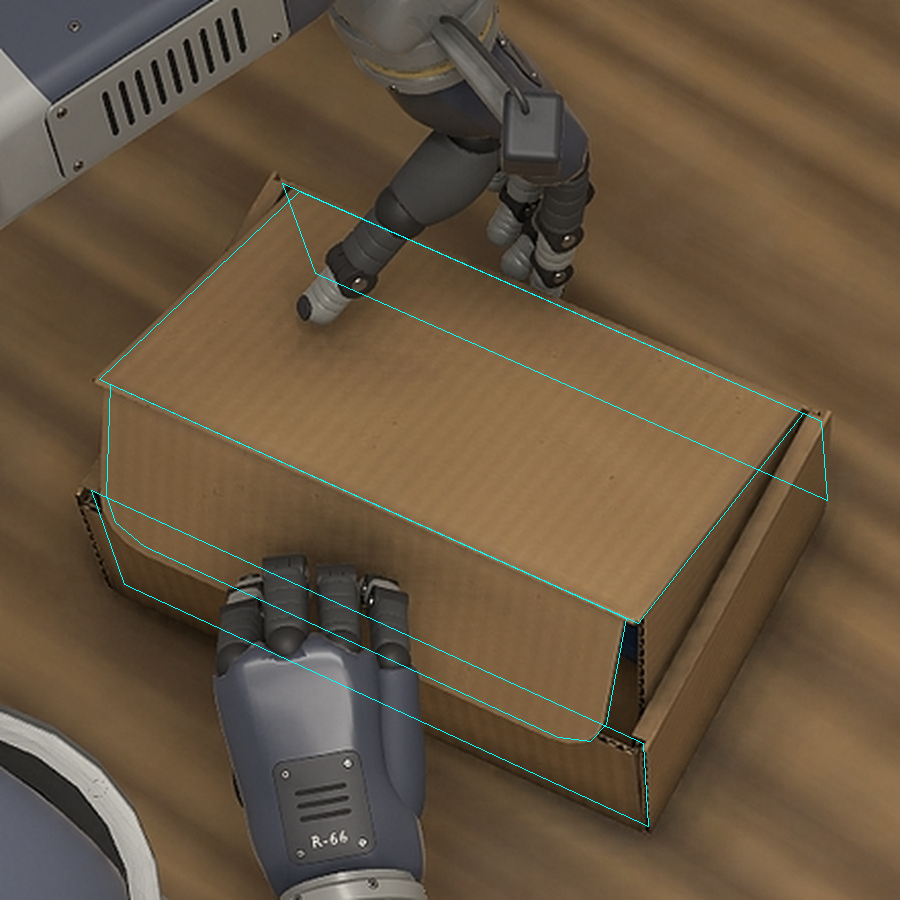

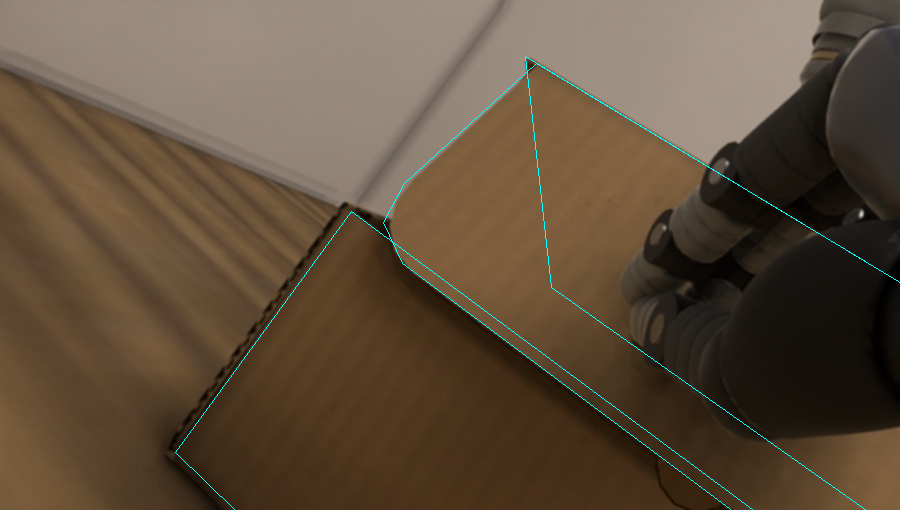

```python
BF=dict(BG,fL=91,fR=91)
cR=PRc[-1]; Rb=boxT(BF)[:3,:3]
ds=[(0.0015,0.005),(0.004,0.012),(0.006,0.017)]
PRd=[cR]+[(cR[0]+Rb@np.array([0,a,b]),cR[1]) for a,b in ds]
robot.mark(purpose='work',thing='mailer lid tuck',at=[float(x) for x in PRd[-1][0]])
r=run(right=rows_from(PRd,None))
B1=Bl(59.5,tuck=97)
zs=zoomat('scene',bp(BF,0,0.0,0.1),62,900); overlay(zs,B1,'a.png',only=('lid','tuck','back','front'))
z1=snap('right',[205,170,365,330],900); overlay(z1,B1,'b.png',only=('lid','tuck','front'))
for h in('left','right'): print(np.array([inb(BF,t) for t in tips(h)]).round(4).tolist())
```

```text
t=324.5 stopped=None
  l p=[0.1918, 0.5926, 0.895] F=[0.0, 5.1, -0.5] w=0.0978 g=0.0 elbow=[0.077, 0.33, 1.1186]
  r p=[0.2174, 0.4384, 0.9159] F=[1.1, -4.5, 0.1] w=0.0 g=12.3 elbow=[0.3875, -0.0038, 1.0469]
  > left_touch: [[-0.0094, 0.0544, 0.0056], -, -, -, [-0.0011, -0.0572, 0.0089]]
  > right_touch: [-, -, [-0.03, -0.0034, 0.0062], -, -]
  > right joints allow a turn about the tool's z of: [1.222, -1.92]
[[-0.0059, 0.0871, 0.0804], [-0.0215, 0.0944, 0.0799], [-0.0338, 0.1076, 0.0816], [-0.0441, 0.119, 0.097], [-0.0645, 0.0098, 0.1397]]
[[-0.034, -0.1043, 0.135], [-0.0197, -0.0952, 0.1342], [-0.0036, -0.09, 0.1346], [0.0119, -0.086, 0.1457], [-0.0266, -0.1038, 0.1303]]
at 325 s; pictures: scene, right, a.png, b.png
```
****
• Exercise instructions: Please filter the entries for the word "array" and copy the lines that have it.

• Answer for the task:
PRd=[cR]+[(cR[0]+Rb@np.array([0,a,b]),cR[1]) for a,b in ds]
for h in('left','right'): print(np.array([inb(BF,t) for t in tips(h)]).round(4).tolist())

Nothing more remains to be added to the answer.